The Harvey Girls worked in the many Harvey Houses along the railroad. (Courtesy of Northern Arizona University)

The Harvey Girls worked in the many Harvey Houses along the railroad. (Courtesy of Northern Arizona University)

ALBUQUERQUE, N.M. — It’s been a few years since Katrina Parks released the documentary “The Harvey Girls: Opportunity Bound.”

Despite some time passing, Parks continues to learn more about The Harvey Girls.

PARKS: Director of documentary

PARKS: Director of documentary

“The Harvey Girls are an ongoing muse to me. It’s hard to resist them,” she says. “The stories I get to hear are great. There’s always so much to learn.”

Fred Harvey was an entrepreneur who introduced the Harvey Houses to the world. They were lunchrooms, restaurants, souvenir shops and hotels that served passengers on the Atchison, Topeka and Santa Fe Railway.

Harvey Houses were known to provide high standards of civility and dining in the Wild West.

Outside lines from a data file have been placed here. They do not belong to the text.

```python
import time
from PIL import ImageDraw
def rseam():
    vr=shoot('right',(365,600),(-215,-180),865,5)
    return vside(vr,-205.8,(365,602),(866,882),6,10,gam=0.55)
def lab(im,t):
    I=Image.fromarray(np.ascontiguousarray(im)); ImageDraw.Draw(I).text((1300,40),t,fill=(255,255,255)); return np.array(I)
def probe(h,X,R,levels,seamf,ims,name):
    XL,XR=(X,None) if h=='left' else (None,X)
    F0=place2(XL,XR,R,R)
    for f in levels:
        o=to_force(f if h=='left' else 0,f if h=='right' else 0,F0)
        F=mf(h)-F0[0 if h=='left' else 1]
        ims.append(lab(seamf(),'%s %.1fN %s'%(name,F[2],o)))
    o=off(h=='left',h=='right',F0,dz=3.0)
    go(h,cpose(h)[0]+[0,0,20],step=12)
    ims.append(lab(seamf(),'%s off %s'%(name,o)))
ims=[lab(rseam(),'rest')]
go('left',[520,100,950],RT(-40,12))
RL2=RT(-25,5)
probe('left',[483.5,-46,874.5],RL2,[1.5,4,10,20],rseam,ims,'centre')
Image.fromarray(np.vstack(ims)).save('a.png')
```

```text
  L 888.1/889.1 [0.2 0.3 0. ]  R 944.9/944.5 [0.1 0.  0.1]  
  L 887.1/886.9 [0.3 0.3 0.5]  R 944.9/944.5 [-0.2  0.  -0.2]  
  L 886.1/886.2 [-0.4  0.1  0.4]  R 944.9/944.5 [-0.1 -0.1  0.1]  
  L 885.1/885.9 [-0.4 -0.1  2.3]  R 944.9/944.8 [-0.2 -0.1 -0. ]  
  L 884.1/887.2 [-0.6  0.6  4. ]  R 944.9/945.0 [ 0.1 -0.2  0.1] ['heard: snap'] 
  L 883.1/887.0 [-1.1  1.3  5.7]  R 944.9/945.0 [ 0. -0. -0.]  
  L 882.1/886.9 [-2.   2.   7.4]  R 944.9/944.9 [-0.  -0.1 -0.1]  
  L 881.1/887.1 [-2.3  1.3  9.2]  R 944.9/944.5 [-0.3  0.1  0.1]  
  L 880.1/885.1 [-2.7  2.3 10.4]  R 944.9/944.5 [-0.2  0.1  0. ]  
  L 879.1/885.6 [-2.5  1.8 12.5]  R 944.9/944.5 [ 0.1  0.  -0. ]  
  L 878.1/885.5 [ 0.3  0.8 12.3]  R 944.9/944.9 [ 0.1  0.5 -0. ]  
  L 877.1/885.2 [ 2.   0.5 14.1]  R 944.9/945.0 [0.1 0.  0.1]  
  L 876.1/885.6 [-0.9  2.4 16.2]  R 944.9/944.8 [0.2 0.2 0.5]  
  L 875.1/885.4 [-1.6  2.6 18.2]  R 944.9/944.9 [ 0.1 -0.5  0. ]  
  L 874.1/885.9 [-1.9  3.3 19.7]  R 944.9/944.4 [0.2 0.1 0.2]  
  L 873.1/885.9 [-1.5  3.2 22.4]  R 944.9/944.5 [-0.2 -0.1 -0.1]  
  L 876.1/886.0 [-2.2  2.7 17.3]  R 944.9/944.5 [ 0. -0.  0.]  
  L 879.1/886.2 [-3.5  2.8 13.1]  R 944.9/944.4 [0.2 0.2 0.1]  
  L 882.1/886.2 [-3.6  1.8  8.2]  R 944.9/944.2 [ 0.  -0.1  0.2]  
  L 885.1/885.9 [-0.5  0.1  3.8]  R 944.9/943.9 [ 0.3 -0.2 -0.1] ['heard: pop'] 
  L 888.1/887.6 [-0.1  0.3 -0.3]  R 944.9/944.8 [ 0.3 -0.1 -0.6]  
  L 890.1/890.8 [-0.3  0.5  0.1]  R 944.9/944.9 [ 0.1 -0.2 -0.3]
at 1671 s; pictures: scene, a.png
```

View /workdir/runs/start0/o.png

Women moved out West to become Harvey House employees, known as Harvey Girls.

Parks will collaborate with writer Carolyn Meyer for the event at 516 Arts.

The duo will share stories and history about one of the first all-female American workforces, which started in the 1880s and ended in the 1960s.

MEYER: Book focuses on Harvey Girls

MEYER: Book focuses on Harvey Girls

Meyer is the author of “Diary of a Waitress: The Not-So-Glamorous Life of a Harvey Girl.”

The presentation will include segments from Parks’ new interviews with a diverse group of Harvey Girls whose experiences emphasize how their lives were transformed by arriving in a new place, how they created community and the importance of the Harvey Girls to New Mexico’s development and the multiculturalism of the region.

Parks’ project documents how over 100,000 railroad station waitresses opened up the American West and the workplace to women. This event delves into a historic migration of female workers and examines a history that is still relevant to today’s issues of revitalization, migration and place making.

The event is also part of 516 Arts’ “At Home in the World” exhibit and also celebrates “Women & Creativity” month.

“I thought this was a great opportunity to tell the stories of these women who moved away from their homes to become a Harvey Girl,” she says. “And their stories don’t end there. Many of the women moved on to full careers. It was a successful time for women, and the stories are amazing to share.”